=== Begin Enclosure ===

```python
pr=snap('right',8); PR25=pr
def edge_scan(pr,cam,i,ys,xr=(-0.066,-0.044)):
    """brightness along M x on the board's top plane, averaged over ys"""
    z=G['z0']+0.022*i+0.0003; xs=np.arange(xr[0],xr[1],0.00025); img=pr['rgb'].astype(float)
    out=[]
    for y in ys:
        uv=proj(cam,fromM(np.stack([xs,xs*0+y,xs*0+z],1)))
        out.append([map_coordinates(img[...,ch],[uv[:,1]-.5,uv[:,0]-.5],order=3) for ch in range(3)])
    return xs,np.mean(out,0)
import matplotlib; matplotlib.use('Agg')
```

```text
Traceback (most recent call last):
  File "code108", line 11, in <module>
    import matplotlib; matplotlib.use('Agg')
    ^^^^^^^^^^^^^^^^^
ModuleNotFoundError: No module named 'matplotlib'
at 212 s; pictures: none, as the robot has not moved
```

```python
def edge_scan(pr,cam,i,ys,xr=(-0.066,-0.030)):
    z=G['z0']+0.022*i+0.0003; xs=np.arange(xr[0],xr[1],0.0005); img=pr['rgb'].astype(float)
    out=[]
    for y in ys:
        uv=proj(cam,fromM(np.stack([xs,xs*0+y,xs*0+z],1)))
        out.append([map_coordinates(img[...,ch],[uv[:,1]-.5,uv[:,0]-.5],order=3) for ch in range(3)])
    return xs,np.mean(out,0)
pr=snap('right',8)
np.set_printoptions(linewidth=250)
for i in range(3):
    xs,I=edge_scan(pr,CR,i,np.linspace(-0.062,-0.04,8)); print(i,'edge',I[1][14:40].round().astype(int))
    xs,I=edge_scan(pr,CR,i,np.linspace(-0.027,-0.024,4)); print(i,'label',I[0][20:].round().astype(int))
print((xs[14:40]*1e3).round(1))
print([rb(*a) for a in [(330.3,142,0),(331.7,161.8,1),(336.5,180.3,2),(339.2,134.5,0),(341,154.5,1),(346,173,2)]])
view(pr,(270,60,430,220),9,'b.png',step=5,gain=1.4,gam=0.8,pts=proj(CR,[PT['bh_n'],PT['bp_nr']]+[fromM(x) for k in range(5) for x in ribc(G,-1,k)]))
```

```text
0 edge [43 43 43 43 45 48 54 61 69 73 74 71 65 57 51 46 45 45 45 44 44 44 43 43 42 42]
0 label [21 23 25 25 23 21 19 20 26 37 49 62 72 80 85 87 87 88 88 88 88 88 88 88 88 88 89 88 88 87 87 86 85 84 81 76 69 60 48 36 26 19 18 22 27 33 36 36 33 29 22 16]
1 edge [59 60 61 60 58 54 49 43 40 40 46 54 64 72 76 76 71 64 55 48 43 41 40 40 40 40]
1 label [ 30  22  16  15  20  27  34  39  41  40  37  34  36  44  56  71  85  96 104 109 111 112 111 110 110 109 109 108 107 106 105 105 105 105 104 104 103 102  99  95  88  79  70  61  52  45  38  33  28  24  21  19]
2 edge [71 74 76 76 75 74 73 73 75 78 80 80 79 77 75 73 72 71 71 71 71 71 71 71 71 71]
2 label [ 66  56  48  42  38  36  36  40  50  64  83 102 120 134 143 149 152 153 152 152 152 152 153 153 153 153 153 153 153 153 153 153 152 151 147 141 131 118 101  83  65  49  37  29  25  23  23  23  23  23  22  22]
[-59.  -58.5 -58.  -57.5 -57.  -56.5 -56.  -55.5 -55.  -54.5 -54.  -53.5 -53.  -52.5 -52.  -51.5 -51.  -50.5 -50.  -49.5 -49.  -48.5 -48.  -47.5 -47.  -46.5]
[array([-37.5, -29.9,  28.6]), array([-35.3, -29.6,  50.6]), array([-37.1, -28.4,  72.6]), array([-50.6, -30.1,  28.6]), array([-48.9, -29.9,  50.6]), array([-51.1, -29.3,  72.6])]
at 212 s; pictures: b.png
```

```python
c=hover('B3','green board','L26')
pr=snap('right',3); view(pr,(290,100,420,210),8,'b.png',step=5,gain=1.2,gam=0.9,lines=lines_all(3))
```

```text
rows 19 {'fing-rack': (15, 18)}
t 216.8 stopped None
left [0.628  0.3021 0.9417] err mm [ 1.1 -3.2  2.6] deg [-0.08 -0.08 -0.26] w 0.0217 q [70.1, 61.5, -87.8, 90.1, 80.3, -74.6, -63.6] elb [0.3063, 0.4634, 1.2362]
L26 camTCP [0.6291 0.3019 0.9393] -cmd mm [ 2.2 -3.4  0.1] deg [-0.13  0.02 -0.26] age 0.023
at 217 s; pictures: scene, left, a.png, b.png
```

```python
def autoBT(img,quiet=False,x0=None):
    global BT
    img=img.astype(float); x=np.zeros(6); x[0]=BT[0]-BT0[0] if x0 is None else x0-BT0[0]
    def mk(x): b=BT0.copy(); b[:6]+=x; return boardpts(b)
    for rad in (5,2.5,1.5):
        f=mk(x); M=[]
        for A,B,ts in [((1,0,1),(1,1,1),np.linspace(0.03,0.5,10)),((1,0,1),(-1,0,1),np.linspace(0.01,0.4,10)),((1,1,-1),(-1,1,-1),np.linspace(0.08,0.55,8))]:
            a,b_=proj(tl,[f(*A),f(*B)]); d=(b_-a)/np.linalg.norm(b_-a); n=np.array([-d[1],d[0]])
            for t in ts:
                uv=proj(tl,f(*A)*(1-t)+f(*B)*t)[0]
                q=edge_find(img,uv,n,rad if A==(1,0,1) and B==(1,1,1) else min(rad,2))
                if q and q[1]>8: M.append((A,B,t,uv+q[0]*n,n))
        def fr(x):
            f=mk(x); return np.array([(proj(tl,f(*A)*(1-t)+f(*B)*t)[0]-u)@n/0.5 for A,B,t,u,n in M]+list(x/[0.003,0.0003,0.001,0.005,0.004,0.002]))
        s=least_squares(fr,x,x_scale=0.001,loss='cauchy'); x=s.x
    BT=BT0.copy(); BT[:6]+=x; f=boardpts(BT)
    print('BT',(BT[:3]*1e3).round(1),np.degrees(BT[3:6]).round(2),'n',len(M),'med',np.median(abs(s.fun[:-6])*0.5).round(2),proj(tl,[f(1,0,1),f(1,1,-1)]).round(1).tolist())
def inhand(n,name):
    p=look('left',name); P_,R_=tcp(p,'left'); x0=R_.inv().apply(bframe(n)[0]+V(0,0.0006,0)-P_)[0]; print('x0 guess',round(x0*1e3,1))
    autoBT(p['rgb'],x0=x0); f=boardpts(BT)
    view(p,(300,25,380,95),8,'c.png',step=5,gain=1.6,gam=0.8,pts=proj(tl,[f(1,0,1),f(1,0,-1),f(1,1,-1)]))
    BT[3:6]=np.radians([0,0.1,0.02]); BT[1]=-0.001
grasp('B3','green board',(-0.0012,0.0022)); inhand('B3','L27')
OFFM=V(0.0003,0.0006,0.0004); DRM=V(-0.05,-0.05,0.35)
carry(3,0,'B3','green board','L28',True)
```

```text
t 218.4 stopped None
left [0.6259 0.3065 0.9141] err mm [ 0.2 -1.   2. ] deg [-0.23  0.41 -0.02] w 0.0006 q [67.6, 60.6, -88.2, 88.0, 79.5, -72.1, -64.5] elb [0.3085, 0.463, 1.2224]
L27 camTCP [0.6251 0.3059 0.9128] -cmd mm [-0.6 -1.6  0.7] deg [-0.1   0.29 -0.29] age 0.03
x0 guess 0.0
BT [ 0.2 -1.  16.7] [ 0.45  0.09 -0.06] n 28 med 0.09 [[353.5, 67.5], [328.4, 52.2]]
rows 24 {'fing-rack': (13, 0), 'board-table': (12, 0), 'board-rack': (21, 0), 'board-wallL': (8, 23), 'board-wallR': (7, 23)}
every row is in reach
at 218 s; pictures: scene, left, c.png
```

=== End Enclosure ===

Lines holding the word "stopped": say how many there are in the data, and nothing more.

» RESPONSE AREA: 2